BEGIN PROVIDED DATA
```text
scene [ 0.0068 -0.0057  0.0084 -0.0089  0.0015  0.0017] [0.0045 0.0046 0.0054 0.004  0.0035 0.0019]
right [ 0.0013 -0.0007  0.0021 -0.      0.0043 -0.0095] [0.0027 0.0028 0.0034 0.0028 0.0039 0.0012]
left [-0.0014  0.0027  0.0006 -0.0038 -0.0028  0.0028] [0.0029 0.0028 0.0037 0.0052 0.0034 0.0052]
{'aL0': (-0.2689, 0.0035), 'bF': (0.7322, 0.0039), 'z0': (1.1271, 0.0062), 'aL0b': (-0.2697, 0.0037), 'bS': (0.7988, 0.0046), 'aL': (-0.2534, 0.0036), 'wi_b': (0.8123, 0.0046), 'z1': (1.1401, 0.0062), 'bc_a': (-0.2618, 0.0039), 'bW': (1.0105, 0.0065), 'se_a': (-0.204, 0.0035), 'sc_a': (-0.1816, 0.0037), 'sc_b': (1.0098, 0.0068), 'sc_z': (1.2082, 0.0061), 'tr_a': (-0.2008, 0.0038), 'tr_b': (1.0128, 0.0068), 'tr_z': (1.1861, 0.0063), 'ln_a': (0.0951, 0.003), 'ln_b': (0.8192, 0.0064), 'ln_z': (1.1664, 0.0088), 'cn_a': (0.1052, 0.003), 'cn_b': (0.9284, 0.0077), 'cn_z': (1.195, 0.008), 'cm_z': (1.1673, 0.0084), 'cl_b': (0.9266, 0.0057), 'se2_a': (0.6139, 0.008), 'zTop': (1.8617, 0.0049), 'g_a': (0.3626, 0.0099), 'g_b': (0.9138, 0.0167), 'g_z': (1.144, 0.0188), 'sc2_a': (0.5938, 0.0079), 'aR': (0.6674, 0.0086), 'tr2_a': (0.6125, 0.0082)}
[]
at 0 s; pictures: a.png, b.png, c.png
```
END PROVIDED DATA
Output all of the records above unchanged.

```text
scene [ 0.0068 -0.0057  0.0084 -0.0089  0.0015  0.0017] [0.0045 0.0046 0.0054 0.004  0.0035 0.0019]
right [ 0.0013 -0.0007  0.0021 -0.      0.0043 -0.0095] [0.0027 0.0028 0.0034 0.0028 0.0039 0.0012]
left [-0.0014  0.0027  0.0006 -0.0038 -0.0028  0.0028] [0.0029 0.0028 0.0037 0.0052 0.0034 0.0052]
{'aL0': (-0.2689, 0.0035), 'bF': (0.7322, 0.0039), 'z0': (1.1271, 0.0062), 'aL0b': (-0.2697, 0.0037), 'bS': (0.7988, 0.0046), 'aL': (-0.2534, 0.0036), 'wi_b': (0.8123, 0.0046), 'z1': (1.1401, 0.0062), 'bc_a': (-0.2618, 0.0039), 'bW': (1.0105, 0.0065), 'se_a': (-0.204, 0.0035), 'sc_a': (-0.1816, 0.0037), 'sc_b': (1.0098, 0.0068), 'sc_z': (1.2082, 0.0061), 'tr_a': (-0.2008, 0.0038), 'tr_b': (1.0128, 0.0068), 'tr_z': (1.1861, 0.0063), 'ln_a': (0.0951, 0.003), 'ln_b': (0.8192, 0.0064), 'ln_z': (1.1664, 0.0088), 'cn_a': (0.1052, 0.003), 'cn_b': (0.9284, 0.0077), 'cn_z': (1.195, 0.008), 'cm_z': (1.1673, 0.0084), 'cl_b': (0.9266, 0.0057), 'se2_a': (0.6139, 0.008), 'zTop': (1.8617, 0.0049), 'g_a': (0.3626, 0.0099), 'g_b': (0.9138, 0.0167), 'g_z': (1.144, 0.0188), 'sc2_a': (0.5938, 0.0079), 'aR': (0.6674, 0.0086), 'tr2_a': (0.6125, 0.0082)}
[]
at 0 s; pictures: a.png, b.png, c.png
```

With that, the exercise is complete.